This Week in History provides brief synopses of important historical events whose anniversaries fall this week.

25 Years Ago | 50 Years Ago | 75 Years Ago | 100 Years Ago

 

25 years ago: Australia, New Zealand rebuke US nuclear policy

New Zealand Prime Minister David Lange.

Responding to mass popular hostility toward the Reagan administration's rapid nuclear build-up, the governments of Australia and New Zealand this week in 1985 delivered separate rebukes to US military planning, rattling the South Pacific military alliance—the Australia, New Zealand, United States Security Treaty, or ANZUS. 

In New Zealand, as part of a "nuclear free" policy passed months earlier, the Labour government of David Lange demanded that the US declare which of its naval vessels were carrying nuclear materials. The US refused, and in February sent the USS Buchanan to test Auckland's adherence to the policy. New Zealand refused entry.

The Reagan administration was even more stunned by the decision of Robert Hawke’s Labour government in Australia to bar the US military from using Australian territory to monitor MX missile tests. On a visit to Washington just after the New Zealand rebuff, Hawke was at pains to reaffirm ANZUS. He blamed the decision on a split within the Labour Party over the question.

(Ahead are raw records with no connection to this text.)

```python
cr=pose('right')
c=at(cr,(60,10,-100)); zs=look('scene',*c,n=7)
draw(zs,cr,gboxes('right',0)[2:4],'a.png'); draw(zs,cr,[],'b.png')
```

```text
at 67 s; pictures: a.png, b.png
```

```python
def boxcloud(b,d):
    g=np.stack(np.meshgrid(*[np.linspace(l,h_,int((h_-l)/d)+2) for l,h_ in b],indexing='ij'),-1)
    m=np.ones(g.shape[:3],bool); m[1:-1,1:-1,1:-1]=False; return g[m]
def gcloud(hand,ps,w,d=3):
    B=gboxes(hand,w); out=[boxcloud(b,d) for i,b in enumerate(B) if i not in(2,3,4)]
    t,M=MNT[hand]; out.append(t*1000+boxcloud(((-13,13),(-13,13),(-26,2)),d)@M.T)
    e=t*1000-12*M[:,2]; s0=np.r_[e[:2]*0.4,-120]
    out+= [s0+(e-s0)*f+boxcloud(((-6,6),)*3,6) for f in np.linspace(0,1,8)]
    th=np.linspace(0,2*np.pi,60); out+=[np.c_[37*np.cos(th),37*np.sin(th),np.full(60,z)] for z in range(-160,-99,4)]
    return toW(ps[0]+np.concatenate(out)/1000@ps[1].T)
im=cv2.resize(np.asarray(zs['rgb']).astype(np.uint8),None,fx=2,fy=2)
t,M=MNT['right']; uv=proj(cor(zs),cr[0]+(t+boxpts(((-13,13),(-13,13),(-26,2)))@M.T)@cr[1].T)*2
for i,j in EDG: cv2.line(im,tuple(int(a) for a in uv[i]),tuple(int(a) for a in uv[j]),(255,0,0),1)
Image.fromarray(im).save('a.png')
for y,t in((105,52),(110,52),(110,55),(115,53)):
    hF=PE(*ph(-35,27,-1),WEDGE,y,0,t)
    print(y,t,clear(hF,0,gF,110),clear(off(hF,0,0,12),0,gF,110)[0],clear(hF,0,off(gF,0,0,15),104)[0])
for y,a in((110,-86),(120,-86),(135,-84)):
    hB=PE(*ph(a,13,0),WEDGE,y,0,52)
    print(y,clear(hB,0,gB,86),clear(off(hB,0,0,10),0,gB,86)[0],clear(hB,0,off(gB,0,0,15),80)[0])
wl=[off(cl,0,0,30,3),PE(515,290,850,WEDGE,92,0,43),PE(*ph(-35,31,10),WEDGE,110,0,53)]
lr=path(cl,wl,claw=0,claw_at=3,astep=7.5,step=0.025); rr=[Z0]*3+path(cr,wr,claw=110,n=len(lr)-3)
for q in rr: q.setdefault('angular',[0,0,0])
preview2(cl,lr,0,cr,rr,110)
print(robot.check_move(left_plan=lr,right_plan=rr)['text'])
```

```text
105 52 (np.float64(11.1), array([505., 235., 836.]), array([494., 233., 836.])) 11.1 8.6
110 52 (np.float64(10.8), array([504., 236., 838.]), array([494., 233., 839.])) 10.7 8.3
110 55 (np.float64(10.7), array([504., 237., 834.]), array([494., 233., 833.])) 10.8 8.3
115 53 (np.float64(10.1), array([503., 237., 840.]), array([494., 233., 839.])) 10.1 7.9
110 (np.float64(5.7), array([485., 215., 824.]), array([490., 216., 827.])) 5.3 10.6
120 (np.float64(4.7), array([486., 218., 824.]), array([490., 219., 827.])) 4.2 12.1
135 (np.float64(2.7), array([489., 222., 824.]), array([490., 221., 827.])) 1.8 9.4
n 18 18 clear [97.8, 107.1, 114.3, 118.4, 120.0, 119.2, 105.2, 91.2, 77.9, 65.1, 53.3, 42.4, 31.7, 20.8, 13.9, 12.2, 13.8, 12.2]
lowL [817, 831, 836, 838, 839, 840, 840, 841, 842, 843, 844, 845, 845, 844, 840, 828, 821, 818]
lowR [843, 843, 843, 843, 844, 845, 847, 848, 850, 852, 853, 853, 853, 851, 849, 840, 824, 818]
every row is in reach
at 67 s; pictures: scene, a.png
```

The US reacted hysterically toward New Zealand while attempting to minimize the controversy with Australia. It called New Zealand's decision "a matter of grave concern," cancelled joint naval exercises and warned of "appropriate responses," mentioning punitive trade measures and hinting at the break-up of ANZUS. The Reagan administration openly declared it wished to make an example of New Zealand. 

"Some Western countries have antinuclear and other movements which seek to diminish defense cooperation among the allied states," said State Department spokesman Bernard Kalb. "We would hope that our response to New Zealand would signal that the course these movements advocate would not be cost-free in terms of security relationships with the United States."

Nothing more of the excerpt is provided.